The algorithms for the generalized Shogi and Xiangqi problems are a little more complicated. The reason is that in Shogi and Xiangqi there are fouls based on positions. A player who plays the fouls loses. In Shogi, the following fouls need to be considered in the generalized Shogi problem.

  • Nifu (double pawn): two or more unpromotedFootnote 14 pawns that belong to the same player must not be in the same column simultaneously.

  • Dead end: pawns, lances, and knightsFootnote 15 can never be moved or dropped onto cells from which a subsequent move cannot be made. Therefore, white (resp., black) unpromoted pawns and lances can never be in the first (resp., \(\sqrt{n}\)th) row, and white (resp., black) knights can never be in the first or second (resp., \(\sqrt{n}\)th or \((\sqrt{n}-1)\)th) rows.

In a given position S, if there is a white piece that plays a fault, then white cannot win,Footnote 16 and thus the position is not a winner. However, if the number of pieces related to fouls is small (e.g., smaller than \(\epsilon n/2\)), we can remove the fouls and make white win, i.e., the position is \(\epsilon \)-close to \(\mathcal {W}\). To detect this, we need to perform preprocessing and the tester may have error when the input is \(\epsilon \)-far from \(\mathcal {W}\). For Xiangqi, a similar discussion applies. See [13] for details.

6 Summary

In this chapter, we introduced basic terminology and important results for property testing, which is the most examined framework for constant- or sublinear-time algorithms. In particular we presented two of our resent esults: The first is the complete characterization of one-sided-error testable monotone or hereditary properties on bounded-out-degree digraphs, and the other one is the testers for the generalized chess, Shogi, and Xiangqi problems, which are all EXPTIME-complete.
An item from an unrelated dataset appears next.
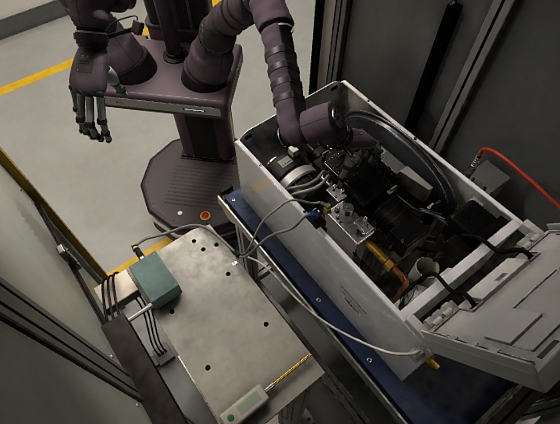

The 21st century can be called the era of big data, and the larger big data becomes, the more we need sublinear- and constant-time algorithms. The importance of this area will continue to grow. The number of fields in which constant-algorithms are efficiently applied will increase, and new techniques will be found accordingly. We eagerly await these developments.